While Mr. Trump cited Mr. Reagan’s case in his tweet, the discussion of his capacity was far more restrained in public back then. Reporters who covered him, like Ann Compton of ABC News and Peter Maer of CBS News, said they knew he was a visibly aging, sometimes hazy man who struggled with facts. But there was less direct public questioning of his mental health until his final year in office with publication of a book disclosing the aides’ 25th Amendment debate.
Public discussion of mental issues has long been a political liability. Senator Thomas F. Eagleton withdrew as the Democrats’ vice-presidential candidate in 1972 after revelations that he had undergone electric shock therapy. Gov. Michael S. Dukakis, the Democratic presidential nominee in 1988, was forced to release records to dispute rumors that he had received psychiatric treatment. Bill Clinton’s aides were grilled on whether he was being treated for sex addiction.
Mr. Trump’s capacity has been discussed openly since the 2016 campaign. Senator Rand Paul of Kentucky, then a rival for the nomination, called him a “delusional narcissist.” Senator Lindsey Graham of South Carolina, another Republican candidate, said: “I think he’s a kook. I think he’s crazy. I think he’s unfit for office.”
But fewer Republicans are willing to say that now that Mr. Trump is in office. Indeed, Mr. Graham in November chided the news media for trying “to label the guy some kind of kook not fit to be president,” even though he had said the exact same thing a year earlier.
One exception has been Senator Bob Corker of Tennessee, who said Mr. Trump had yet to “demonstrate the stability” required of a president.
For his part, Mr. Trump has accused his critics of being mentally impaired. He regularly describes adversaries with words like “crazy,” “psycho” and “nut job.”
But the discussion has now reached a point where Secretary of State Rex W. Tillerson, who has been reported to have privately called Mr. Trump a “moron,” was asked to weigh in during an interview with CNN on Friday. “I’ve never questioned his mental fitness,” Mr. Tillerson said. “I have no reason to question his mental fitness.”
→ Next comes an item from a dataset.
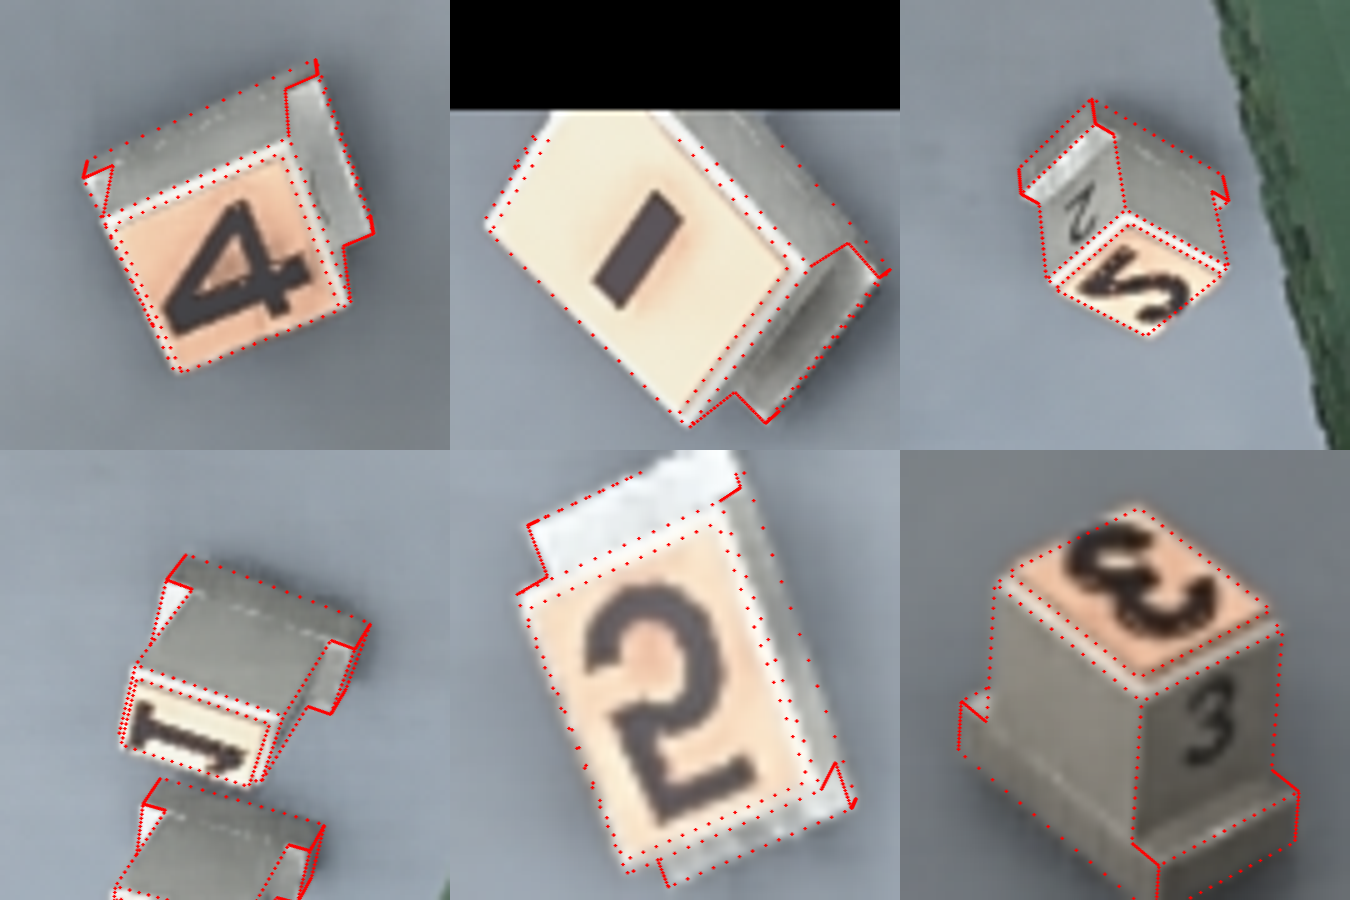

Democrats, however, say they do. Fifty-seven House Democrats have sponsored a bill to form an oversight commission on presidential capacity. The 25th Amendment, ratified in 1967, permits a president’s powers to be transferred to the vice president when the vice president and a majority of the cabinet or a body created by Congress conclude that the president is incapable of performing his duties. Congress has never created such a body.
Representative Jamie Raskin, a freshman Democrat from Maryland who drafted the legislation, said it was time for Congress to do so. He said his concern was as much about cognitive issues, citing the president’s occasional slurred speech and inability to form complete sentences.
“The 25th Amendment was passed in the nuclear age, and we have to keep faith with its central premise, which is there is a difference between capacity in a president and incapacity,” said Mr. Raskin. “We haven’t been forced to look at that question seriously before and now we are.”